Ivor Catt in his book The Catt Concept makes the point that it's much better to work on an unsuccessful project, because those can continue on indefinitely. Politically speaking, this gives an advantage to ideologies that go against human nature or eternal truths since those can never achieve their gaols.

There is this paper on bureaucracy in science:

http://vixra.org/abs/0912.0042

The author has a few other papers on similar subjects.

Venkatesh Rao writes some interesting things about the nature of bureaucracies, like this:

http://www.ribbonfarm.com/2009/02/17/the-training-of-the-organization-man/

2 November 2013 at 04:36

Anonymous Glengarry said...

For what it's worth, I thought Medical Hypotheses was an extraordinary journal (or blog, since that's what I read), for the many intellectually provoking and very pertinent articles you wrote. My kindest thanks for that.

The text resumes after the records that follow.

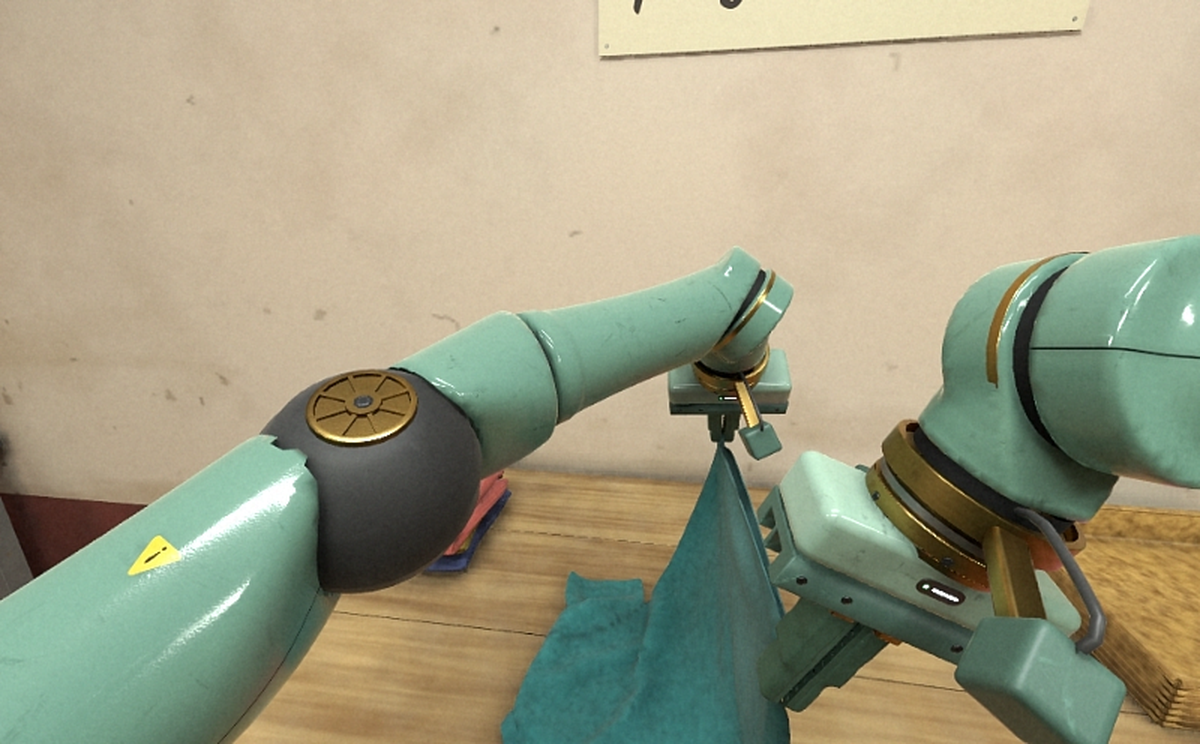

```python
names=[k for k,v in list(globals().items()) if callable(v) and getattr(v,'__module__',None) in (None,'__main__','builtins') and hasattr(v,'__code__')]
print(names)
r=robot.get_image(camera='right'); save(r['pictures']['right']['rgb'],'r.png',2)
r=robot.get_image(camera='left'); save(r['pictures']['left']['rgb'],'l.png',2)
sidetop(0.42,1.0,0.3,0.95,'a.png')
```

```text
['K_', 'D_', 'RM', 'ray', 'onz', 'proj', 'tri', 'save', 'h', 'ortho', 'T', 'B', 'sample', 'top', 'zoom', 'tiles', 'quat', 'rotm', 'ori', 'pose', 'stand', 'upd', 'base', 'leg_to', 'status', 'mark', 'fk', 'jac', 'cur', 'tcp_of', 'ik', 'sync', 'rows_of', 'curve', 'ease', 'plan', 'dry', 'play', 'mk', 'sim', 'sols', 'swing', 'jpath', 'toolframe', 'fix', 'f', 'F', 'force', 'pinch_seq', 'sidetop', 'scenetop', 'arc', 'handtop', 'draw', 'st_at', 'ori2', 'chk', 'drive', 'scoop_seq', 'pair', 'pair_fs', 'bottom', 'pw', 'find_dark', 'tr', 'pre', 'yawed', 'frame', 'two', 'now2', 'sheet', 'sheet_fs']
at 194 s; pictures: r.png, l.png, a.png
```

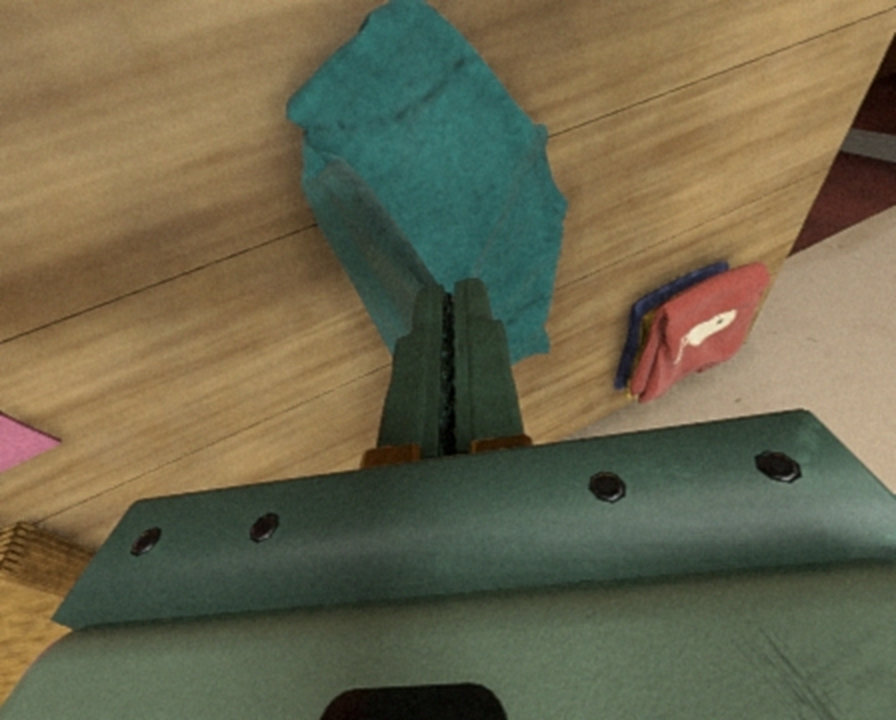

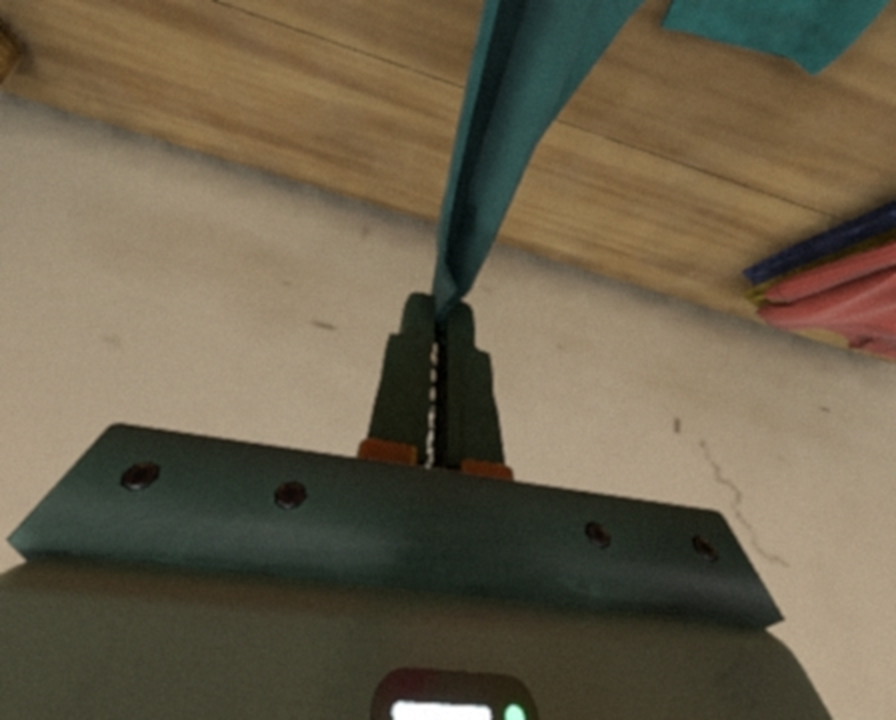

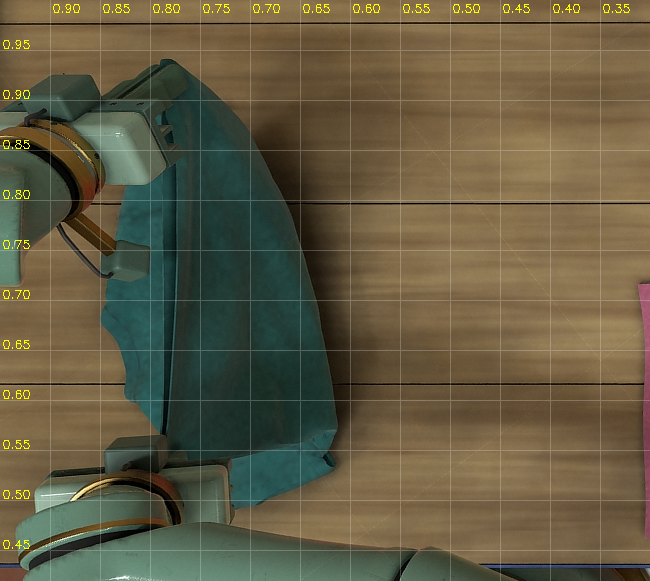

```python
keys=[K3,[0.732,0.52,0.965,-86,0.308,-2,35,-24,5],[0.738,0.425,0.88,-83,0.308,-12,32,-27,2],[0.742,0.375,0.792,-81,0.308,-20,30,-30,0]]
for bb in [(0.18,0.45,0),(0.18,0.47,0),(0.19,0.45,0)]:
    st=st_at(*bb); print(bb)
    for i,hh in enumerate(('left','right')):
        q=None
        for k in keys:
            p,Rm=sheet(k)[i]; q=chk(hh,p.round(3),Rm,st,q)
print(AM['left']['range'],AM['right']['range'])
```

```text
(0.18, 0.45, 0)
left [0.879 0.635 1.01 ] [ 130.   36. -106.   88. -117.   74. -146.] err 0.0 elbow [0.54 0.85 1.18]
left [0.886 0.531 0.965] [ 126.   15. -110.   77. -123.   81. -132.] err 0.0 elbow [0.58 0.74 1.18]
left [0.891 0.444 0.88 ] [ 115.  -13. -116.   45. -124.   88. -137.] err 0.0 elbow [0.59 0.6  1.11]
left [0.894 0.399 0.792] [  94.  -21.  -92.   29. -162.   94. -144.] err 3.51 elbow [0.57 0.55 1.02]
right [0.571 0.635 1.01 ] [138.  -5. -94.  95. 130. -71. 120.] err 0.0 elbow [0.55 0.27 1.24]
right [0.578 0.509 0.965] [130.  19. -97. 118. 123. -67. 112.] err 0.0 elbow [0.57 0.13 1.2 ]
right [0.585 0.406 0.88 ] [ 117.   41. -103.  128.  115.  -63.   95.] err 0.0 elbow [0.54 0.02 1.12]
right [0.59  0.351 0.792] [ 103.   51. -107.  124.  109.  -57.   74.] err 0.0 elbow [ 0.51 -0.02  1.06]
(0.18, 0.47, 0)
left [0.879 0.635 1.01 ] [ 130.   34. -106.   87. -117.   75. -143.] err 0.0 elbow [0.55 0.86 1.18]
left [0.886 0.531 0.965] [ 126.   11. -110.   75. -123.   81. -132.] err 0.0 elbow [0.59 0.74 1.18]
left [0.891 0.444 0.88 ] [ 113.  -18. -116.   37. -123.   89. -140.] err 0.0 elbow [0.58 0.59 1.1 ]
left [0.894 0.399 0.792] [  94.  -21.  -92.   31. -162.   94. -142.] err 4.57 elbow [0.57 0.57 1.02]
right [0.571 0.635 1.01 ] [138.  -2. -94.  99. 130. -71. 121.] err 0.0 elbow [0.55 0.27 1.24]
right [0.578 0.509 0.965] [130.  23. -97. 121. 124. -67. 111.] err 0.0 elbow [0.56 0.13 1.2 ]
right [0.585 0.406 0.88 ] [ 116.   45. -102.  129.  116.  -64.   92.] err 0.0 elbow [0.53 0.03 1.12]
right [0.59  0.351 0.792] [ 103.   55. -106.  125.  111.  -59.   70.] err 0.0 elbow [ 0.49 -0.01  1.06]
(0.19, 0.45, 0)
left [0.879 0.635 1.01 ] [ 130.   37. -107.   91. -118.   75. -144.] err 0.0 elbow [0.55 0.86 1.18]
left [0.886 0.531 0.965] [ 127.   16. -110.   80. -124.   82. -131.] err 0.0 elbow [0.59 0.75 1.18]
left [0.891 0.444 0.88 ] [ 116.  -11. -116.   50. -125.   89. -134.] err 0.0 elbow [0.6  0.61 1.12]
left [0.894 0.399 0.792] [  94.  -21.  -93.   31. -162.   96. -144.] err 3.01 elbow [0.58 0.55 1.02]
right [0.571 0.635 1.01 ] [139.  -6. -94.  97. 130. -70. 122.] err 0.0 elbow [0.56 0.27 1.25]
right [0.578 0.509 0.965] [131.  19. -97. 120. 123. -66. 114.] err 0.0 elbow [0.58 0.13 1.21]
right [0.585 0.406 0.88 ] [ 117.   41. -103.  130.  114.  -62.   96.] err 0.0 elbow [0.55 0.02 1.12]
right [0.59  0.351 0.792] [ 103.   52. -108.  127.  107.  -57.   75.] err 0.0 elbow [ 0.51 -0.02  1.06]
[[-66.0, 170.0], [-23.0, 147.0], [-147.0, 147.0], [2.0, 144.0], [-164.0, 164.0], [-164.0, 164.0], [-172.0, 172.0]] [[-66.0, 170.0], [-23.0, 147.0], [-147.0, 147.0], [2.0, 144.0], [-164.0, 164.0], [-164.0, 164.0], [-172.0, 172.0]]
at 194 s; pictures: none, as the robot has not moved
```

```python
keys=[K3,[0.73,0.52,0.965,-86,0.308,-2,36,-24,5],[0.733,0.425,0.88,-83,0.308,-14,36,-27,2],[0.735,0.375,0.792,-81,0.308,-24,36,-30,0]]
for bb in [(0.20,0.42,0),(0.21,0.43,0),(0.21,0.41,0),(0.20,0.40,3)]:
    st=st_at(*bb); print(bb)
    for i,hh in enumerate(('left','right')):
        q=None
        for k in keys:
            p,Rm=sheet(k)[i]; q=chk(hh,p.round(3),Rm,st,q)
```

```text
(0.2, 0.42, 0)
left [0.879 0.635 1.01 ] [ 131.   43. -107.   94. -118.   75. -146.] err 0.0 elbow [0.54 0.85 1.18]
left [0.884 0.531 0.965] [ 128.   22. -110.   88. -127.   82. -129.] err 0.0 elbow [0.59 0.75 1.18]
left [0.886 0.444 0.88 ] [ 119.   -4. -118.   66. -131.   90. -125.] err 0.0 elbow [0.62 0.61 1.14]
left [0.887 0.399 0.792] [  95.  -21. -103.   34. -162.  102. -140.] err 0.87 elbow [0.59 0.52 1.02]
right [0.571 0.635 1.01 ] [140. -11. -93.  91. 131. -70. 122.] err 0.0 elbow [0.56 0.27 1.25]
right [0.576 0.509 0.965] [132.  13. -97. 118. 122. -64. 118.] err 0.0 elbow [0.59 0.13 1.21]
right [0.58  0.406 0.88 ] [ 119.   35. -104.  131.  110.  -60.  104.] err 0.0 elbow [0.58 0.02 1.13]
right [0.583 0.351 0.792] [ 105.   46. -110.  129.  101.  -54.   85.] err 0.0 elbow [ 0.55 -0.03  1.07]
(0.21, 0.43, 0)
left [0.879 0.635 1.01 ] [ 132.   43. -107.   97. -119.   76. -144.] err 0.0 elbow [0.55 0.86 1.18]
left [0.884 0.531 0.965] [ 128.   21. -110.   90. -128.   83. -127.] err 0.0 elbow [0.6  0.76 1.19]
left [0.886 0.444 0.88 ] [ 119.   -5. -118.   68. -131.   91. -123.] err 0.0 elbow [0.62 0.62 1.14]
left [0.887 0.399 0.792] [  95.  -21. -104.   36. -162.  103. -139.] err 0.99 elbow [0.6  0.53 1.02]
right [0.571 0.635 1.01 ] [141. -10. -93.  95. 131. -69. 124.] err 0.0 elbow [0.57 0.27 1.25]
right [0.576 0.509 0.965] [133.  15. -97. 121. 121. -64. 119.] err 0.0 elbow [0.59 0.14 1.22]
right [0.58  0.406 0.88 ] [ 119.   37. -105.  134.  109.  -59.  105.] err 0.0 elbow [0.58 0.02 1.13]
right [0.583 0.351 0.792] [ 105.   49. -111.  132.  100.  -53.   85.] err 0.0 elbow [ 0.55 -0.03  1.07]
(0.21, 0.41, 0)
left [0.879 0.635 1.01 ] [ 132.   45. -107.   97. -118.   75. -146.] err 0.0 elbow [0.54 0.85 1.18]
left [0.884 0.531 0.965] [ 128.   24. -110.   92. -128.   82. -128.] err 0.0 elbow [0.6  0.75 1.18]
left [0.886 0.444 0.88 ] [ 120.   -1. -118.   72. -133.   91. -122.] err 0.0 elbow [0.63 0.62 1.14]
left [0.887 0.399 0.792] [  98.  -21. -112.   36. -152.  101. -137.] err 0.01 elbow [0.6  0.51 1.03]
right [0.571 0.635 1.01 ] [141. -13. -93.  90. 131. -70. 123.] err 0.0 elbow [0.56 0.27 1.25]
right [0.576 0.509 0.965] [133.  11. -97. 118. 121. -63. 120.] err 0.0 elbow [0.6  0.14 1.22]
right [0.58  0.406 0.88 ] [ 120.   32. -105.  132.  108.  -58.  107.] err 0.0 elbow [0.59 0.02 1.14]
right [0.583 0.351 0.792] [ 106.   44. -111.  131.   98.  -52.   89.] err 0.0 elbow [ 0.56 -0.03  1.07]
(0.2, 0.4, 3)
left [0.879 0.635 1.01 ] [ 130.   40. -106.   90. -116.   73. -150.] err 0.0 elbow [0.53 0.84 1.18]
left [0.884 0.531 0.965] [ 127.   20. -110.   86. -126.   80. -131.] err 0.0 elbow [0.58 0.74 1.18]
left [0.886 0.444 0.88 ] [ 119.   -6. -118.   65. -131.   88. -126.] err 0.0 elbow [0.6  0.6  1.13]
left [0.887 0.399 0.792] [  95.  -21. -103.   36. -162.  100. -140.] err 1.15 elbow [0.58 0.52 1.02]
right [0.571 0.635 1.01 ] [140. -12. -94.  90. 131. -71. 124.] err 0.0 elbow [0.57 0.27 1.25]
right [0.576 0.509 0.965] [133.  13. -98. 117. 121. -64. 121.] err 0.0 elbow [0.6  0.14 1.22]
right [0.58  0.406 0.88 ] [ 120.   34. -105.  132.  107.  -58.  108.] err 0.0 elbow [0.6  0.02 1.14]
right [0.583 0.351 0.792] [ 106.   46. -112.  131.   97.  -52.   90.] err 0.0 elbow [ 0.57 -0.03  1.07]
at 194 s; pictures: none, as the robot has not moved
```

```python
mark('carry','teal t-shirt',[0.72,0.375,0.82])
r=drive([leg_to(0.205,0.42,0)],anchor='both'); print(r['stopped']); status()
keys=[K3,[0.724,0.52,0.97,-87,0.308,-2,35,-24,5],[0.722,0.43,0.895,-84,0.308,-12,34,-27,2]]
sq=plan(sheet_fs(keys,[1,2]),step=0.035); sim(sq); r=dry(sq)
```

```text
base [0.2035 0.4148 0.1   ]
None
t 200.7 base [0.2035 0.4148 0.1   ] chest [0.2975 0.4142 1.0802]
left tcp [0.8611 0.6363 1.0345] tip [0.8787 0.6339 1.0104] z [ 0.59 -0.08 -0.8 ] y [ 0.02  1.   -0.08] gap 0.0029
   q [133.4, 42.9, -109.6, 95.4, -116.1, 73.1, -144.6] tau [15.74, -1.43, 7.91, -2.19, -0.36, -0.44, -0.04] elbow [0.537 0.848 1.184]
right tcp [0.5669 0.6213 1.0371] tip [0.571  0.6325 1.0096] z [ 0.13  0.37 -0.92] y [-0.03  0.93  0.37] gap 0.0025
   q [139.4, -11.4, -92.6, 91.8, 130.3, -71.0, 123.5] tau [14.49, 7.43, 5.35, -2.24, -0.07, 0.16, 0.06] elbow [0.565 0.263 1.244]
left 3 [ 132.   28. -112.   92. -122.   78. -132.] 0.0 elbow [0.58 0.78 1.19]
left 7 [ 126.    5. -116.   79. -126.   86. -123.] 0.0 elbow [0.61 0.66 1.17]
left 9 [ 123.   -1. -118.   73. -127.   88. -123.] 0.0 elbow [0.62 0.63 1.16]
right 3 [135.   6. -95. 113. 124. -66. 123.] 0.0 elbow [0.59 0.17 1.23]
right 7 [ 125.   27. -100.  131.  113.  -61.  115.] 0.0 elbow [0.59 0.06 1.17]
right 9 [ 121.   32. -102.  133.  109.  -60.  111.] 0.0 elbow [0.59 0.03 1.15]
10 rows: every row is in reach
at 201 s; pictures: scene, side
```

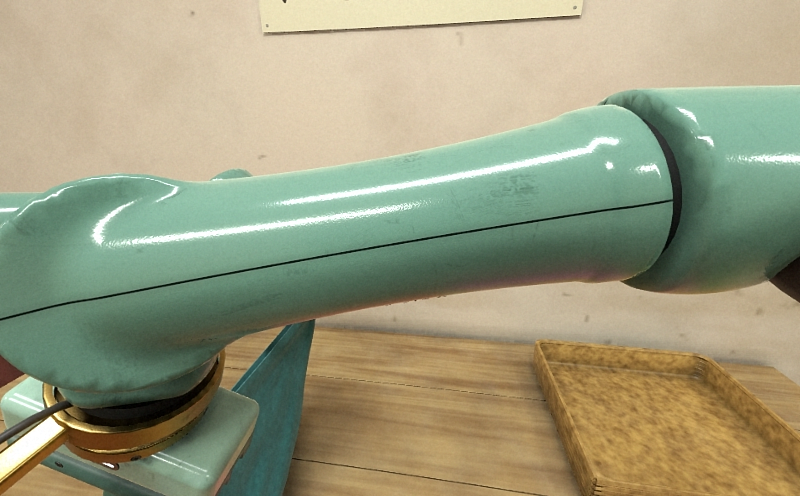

In addition to that, the whole affair about how your tenure there was cut short and the journal name was summarily moved to something entirely different, was probably my first close encounter with Cathedral mob (in-)justice; quite an enlightening experience in itself.

2 November 2013 at 10:24

Anonymous Wm Jas said...

Thank you. I found this article very helpful. It makes explicit several points which I had sensed vaguely before but had been unable to define as clearly as you have done.

Your conclusion -- that there can be zero tolerance for committee-driven bureaucracy (which of course entails zero tolerance for "democracy") -- is impossible for most moderns to accept, but it is surely the correct prescription.

5 November 2013 at 05:19

Blogger Guy Jean said...

Last thing I read about this topic was Mises' "Bureaucracy". I read your post as a necessary update to that book, which first alerted me to the mentality of bureacracies.